Marquez v. State, 011619 AKCA, A-11925
|Opinion Judge:||MANNHEIMER Judge|
|Party Name:||JAMES MARTIN MARQUEZ, Appellant, v. STATE OF ALASKA, Appellee.|
|Attorney:||Callie Patton Kim, Assistant Public Defender, and Quinlan Steiner, Public Defender, Anchorage, for the Appellant. Diane L. Wendlandt, Assistant Attorney General, Office of Criminal Appeals, Anchorage, and James E. Cantor, Acting Attorney General, Juneau, for the Appellee.|
|Judge Panel:||Before: Mannheimer, Chief Judge, Allard, Judge, and Suddock, Superior Court Judge. Judge ALLARD, dissenting in part.|
|Case Date:||January 16, 2019|
|Court:||Court of Appeals of Alaska|
UNPUBLISHED See Alaska Appellate Rule 214(d)
Appeal from the Superior Court, Third Judicial District, No. 3AN-12-3395 CR Anchorage, Jack W. Smith, Judge.
Callie Patton Kim, Assistant Public Defender, and Quinlan Steiner, Public Defender, Anchorage, for the Appellant.
Diane L. Wendlandt, Assistant Attorney General, Office of Criminal Appeals, Anchorage, and James E. Cantor, Acting Attorney General, Juneau, for the Appellee.
Before: Mannheimer, Chief Judge, Allard, Judge, and Suddock, Superior Court Judge. [*]
James Martin Marquez was convicted of murder for shooting and killing his girlfriend, Carla Webb.
Before trial, Marquez's defense attorney filed a sealed, ex parte motion asking the superior court to secretly order all health agencies and health care providers who had provided medical services to Webb to produce copies of any records tending to show that she might have undergone an abortion. The defense attorney also asked the court to order these agencies and health care providers to give the medical records directly to the defense attorney, rather than producing them to the court.
The superior court denied this motion, and Marquez argues on appeal that this was reversible error. For the reasons we explain in this opinion, we conclude that Marquez failed to properly preserve his claim for appeal.
At trial, Marquez raised the defense of heat of passion. On appeal, Marquez asserts that when the prosecutor addressed the issue of heat of passion in his summation to the jury, the prosecutor misdescribed the concept of "serious provocation". But Marquez's attorney did not object to the prosecutor's statement, so Marquez must now show plain error. For the reasons explained here, we conclude that the prosecutor's misstatement of the law did not constitute plain error; that is, it did not undermine the fundamental fairness of Marquez's trial.
Lastly, Marquez appeals his sentence of 75 years to serve. We conclude that this sentence is not clearly mistaken.

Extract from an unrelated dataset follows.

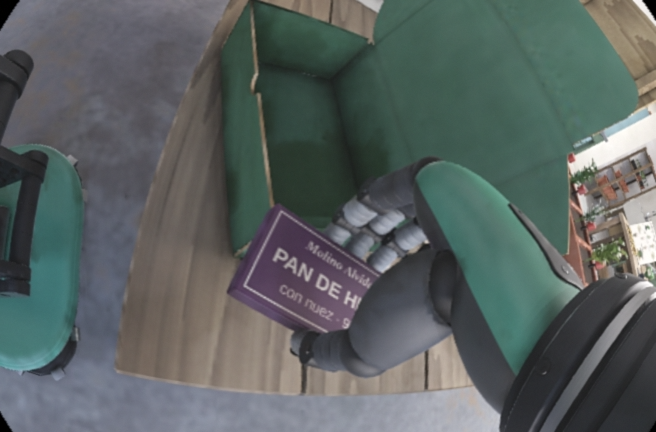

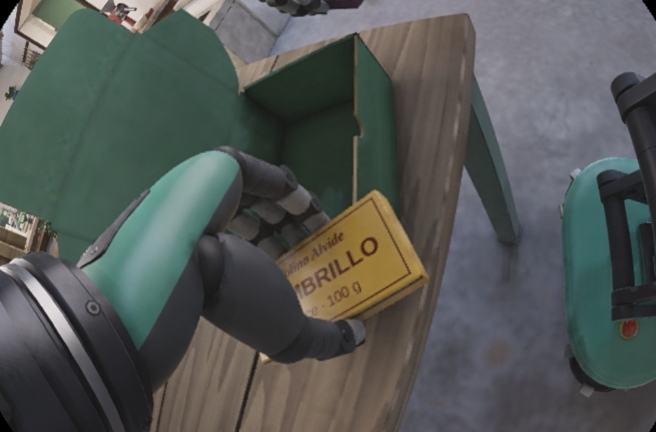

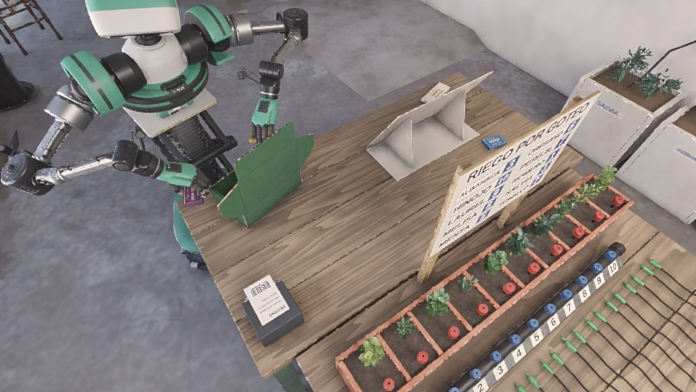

Marquez's ex parte pre-trial request for secret production of Webb's medical records
Marquez was charged with murder after he shot his girlfriend, Carla Webb, in the head while they were in the bedroom of their apartment. Marquez would later testify at his trial that Webb had been pregnant with their child, and that he shot Webb after she told him that she had undergone an abortion. Based on this testimony, the jury was instructed on the defense of heat of passion (which would mitigate the crime to manslaughter). However, the jury rejected this defense and convicted Marquez of murder.

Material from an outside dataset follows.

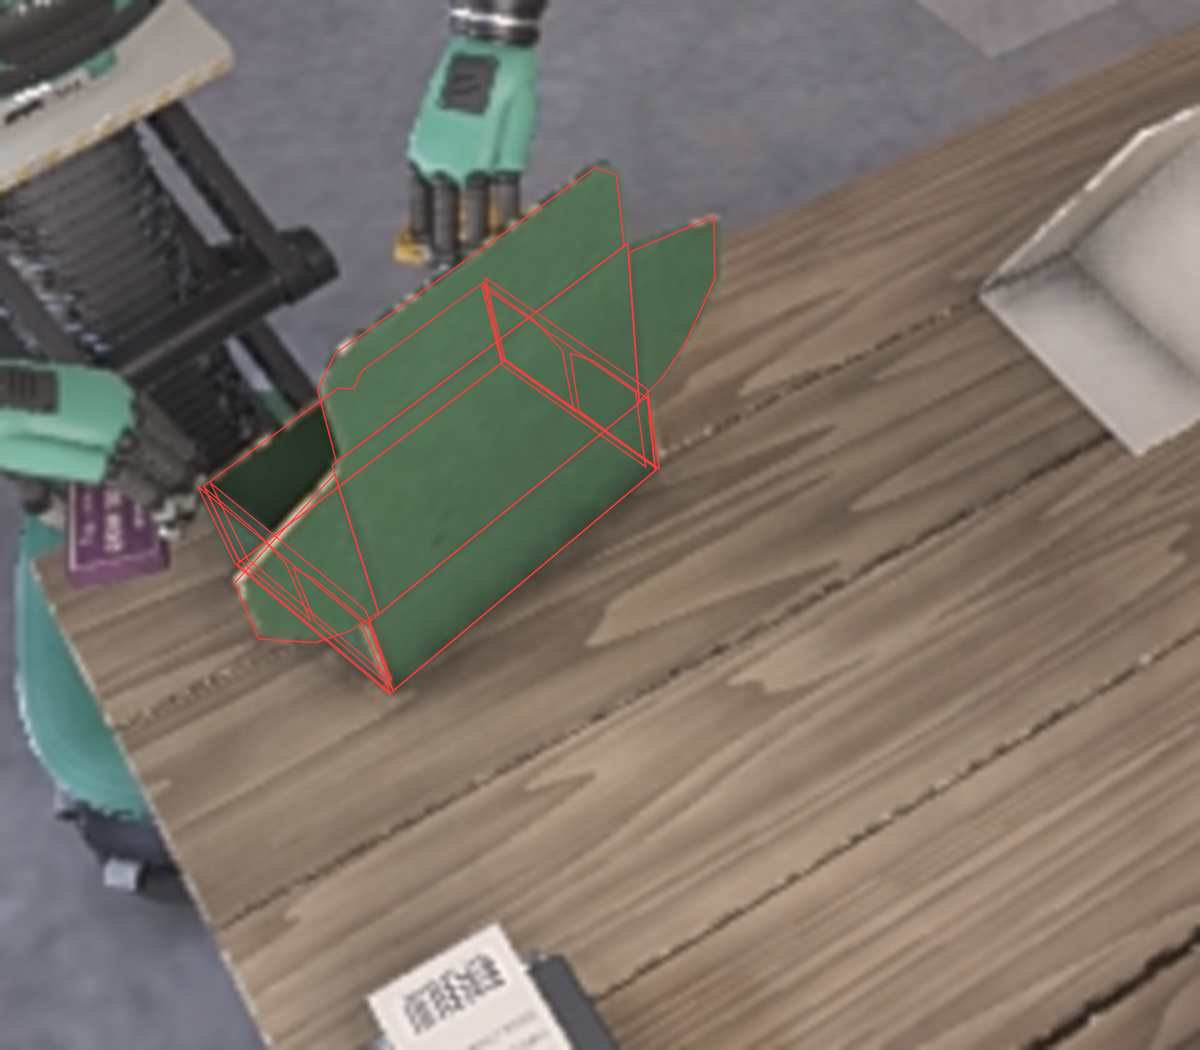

Before the trial, at a time when Marquez's proposed heat of passion defense was known only to Marquez's defense attorney, the defense attorney filed a sealed, ex parte motion asking the superior court to secretly order all health agencies and health care providers who had provided medical services to Webb to produce copies of any records tending to show that Webb might have undergone an abortion.

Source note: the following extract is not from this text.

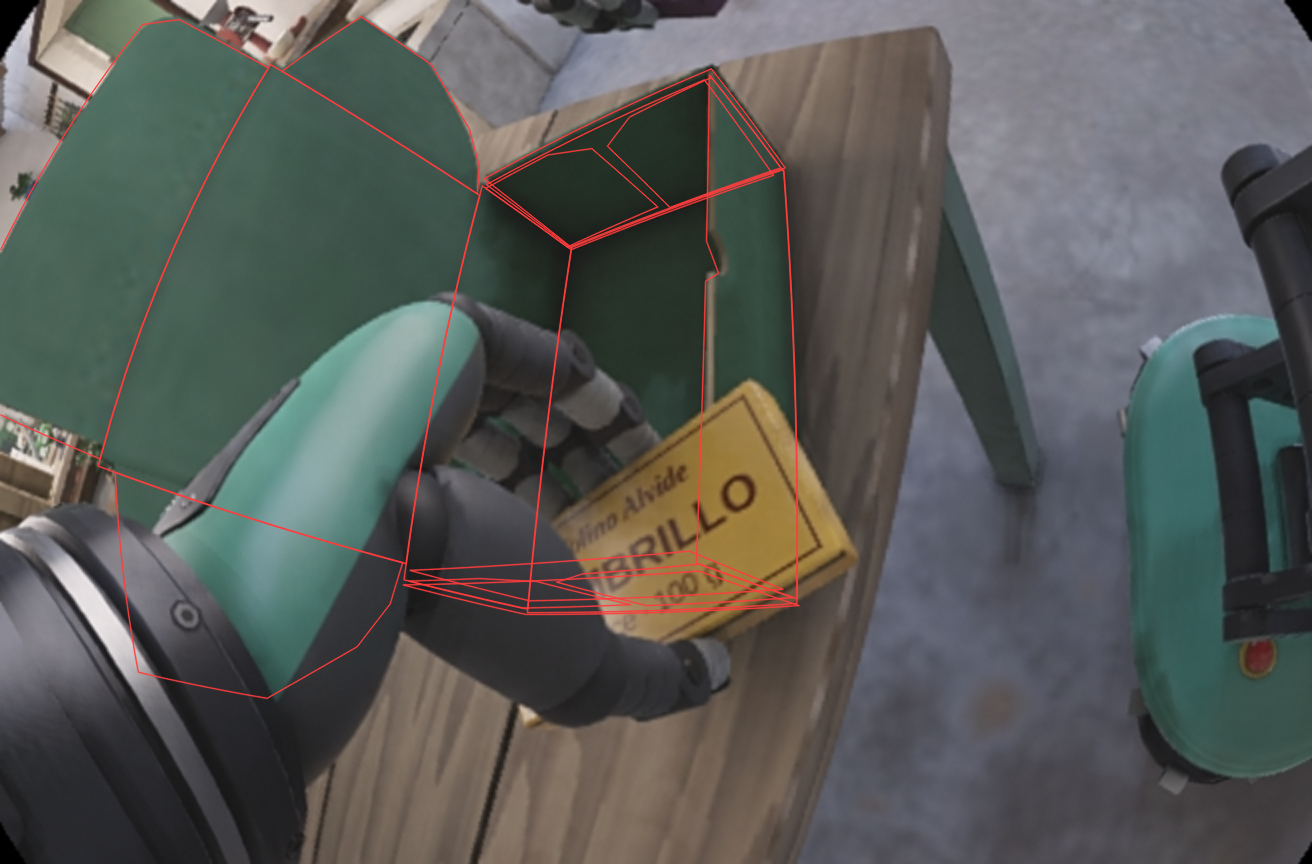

The defense attorney also asked the court to order these agencies and health care providers to give the medical records directly to the defense attorney (rather than following the normal procedure of producing them to the court), so that the State would remain unaware of the defense attorney's request.
In his motion for production, the defense attorney asserted that these medical records (if they existed) would be relevant to "a potential theory of defense". However, the defense attorney did not inform the court what this theory of defense was.
The superior court denied the defense attorney's ex parte motion, based on the court's conclusion that it was improper for this request for medical records to be litigated ex parte. The court declared that it would decline to consider the defense attorney's request "absent service of the motion [on] the State."
In other words, the court did not reach the merits of the defense attorney's contention that the medical records (if they existed) would be material to Marquez's defense. Instead, the court merely ruled that the defense attorney was not entitled to litigate these matters in secret.
The defense attorney then filed a motion for reconsideration (again, under seal and ex parte). In this motion, the defense attorney once more asked the superior court to order all of Webb's health care providers to produce her medical records. But this time, the defense attorney's request was worded differently: he told the court that he wanted the records produced "for in camera review" - presumably, in camera review by the court.
(The defense attorney did nothing to call the court's attention to this change, and it is unclear whether the superior court understood that, in this "motion for reconsideration", the defense attorney was requesting a different form of relief. On appeal, Marquez argues this issue as if the defense had always been seeking judicial screening of the medical records before any of them were disclosed to the defense attorney - and the State does not object to this inaccurate characterization of the record.)
In the defense attorney's motion for reconsideration, he identified - for the first time - the specific reason why he was seeking Webb's medical records. The defense attorney asserted that if Marquez killed his girlfriend upon discovering that she had recently undergone an abortion, this might constitute the "serious provocation" required to support a claim of heat of passion.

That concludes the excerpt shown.